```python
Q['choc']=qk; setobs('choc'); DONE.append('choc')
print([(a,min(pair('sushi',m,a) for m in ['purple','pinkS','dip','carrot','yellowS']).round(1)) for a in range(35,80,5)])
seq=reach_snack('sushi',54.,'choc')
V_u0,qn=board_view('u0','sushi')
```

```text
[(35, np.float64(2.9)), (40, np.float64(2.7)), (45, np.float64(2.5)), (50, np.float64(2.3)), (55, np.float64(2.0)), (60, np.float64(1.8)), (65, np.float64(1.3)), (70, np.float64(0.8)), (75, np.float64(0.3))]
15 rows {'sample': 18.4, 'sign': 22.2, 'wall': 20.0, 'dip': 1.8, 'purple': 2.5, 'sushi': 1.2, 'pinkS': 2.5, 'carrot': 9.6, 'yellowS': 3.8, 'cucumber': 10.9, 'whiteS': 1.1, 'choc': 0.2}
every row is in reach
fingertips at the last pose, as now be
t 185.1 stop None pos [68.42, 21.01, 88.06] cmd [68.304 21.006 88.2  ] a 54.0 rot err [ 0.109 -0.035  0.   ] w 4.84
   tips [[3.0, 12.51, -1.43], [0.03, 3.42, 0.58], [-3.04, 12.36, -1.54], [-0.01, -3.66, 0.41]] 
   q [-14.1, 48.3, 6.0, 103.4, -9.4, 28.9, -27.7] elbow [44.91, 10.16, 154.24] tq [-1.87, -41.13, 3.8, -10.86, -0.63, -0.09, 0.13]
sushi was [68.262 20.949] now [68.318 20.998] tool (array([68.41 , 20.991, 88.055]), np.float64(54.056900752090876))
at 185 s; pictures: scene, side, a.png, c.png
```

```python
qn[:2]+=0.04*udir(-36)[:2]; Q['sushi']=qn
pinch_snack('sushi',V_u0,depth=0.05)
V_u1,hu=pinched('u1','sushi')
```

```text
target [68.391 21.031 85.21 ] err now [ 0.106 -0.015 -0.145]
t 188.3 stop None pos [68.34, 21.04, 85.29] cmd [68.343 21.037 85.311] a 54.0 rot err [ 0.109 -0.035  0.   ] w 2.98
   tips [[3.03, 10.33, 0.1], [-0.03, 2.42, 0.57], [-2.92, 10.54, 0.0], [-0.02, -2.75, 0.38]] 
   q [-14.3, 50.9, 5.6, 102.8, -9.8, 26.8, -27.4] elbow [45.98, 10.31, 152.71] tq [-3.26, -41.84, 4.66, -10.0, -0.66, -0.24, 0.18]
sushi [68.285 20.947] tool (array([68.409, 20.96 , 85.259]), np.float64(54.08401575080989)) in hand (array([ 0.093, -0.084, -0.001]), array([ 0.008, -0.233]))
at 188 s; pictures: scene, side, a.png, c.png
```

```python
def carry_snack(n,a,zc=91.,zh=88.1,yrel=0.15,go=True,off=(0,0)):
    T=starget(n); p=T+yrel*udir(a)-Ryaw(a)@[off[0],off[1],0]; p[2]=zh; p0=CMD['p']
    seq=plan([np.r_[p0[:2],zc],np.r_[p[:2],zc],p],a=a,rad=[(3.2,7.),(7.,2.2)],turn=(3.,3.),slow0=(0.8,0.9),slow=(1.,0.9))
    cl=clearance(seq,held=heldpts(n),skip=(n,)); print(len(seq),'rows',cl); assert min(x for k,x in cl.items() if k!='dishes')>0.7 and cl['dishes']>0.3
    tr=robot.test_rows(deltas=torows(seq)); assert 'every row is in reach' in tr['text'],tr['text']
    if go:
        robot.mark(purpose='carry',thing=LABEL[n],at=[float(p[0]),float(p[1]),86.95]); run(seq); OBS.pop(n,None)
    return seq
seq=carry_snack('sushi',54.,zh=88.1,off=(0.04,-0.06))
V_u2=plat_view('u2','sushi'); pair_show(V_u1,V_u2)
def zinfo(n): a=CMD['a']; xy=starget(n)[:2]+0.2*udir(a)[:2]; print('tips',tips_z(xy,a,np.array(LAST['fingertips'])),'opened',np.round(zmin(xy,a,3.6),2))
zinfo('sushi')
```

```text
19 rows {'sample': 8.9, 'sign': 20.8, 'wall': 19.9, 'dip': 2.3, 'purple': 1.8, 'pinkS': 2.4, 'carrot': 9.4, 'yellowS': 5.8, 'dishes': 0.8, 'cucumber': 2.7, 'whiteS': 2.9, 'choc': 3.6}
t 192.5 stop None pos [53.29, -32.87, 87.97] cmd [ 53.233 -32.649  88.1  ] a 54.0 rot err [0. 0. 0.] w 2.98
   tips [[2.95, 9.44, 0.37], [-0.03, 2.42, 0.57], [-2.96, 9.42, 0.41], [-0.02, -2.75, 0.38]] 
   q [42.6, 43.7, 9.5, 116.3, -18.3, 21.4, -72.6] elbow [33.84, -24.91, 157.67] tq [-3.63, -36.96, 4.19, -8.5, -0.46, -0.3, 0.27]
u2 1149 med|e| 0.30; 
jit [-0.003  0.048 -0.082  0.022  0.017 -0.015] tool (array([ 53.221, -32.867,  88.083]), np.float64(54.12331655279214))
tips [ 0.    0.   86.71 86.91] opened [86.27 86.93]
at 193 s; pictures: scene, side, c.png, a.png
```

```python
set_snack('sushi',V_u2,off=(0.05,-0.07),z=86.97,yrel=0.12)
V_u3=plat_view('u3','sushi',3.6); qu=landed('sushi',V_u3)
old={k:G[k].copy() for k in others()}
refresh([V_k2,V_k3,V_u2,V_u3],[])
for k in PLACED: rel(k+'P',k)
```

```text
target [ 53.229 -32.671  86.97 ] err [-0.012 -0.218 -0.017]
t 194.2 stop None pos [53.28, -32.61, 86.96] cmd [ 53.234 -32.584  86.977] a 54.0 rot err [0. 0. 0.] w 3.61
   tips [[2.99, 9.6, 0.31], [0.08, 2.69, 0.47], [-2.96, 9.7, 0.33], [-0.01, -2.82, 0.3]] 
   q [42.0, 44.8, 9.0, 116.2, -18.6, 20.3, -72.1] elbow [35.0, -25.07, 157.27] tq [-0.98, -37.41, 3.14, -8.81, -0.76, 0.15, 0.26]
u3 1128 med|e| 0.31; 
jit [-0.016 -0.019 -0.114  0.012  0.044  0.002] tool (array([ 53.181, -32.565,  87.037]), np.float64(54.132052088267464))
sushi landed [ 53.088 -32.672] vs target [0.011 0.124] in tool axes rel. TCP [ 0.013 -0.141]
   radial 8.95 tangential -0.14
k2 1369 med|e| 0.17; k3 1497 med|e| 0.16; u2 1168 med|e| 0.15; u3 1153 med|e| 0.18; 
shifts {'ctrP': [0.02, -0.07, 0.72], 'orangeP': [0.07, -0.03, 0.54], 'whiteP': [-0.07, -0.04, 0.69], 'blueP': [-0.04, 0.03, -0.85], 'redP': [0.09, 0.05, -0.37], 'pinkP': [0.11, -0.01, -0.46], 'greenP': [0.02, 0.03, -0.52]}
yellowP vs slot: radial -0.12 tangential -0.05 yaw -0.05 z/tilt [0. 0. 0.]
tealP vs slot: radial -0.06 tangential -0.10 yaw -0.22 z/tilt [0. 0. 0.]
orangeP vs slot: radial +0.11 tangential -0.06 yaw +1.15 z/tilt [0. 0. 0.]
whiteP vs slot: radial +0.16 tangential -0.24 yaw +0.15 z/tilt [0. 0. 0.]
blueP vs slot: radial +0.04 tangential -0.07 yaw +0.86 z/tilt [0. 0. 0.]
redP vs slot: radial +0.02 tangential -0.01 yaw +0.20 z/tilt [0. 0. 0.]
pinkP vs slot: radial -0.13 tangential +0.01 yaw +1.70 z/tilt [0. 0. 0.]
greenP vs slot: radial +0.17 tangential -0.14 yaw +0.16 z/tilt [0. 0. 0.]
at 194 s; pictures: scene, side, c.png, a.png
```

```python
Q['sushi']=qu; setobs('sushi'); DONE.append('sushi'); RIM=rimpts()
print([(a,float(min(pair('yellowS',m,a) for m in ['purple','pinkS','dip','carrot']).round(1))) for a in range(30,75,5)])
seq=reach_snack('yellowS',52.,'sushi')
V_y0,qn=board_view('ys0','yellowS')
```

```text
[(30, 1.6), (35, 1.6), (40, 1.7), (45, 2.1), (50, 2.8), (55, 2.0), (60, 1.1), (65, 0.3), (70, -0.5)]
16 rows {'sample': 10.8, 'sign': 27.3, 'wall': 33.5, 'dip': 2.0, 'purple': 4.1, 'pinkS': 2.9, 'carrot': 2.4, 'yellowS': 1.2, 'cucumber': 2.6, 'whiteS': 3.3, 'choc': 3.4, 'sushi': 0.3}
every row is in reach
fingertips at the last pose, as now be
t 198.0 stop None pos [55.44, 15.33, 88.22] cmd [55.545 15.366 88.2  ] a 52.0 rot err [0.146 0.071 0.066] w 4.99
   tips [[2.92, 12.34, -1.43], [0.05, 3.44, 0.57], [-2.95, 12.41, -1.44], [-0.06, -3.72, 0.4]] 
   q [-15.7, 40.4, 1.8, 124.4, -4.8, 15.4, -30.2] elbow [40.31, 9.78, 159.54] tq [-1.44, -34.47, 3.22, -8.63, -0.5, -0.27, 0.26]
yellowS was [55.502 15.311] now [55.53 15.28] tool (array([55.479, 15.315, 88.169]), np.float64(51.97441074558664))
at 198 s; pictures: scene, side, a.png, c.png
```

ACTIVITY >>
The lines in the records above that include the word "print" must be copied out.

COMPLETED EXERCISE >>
print([(a,min(pair('sushi',m,a) for m in ['purple','pinkS','dip','carrot','yellowS']).round(1)) for a in range(35,80,5)])
    cl=clearance(seq,held=heldpts(n),skip=(n,)); print(len(seq),'rows',cl); assert min(x for k,x in cl.items() if k!='dishes')>0.7 and cl['dishes']>0.3
def zinfo(n): a=CMD['a']; xy=starget(n)[:2]+0.2*udir(a)[:2]; print('tips',tips_z(xy,a,np.array(LAST['fingertips'])),'opened',np.round(zmin(xy,a,3.6),2))
print([(a,float(min(pair('yellowS',m,a) for m in ['purple','pinkS','dip','carrot']).round(1))) for a in range(30,75,5)])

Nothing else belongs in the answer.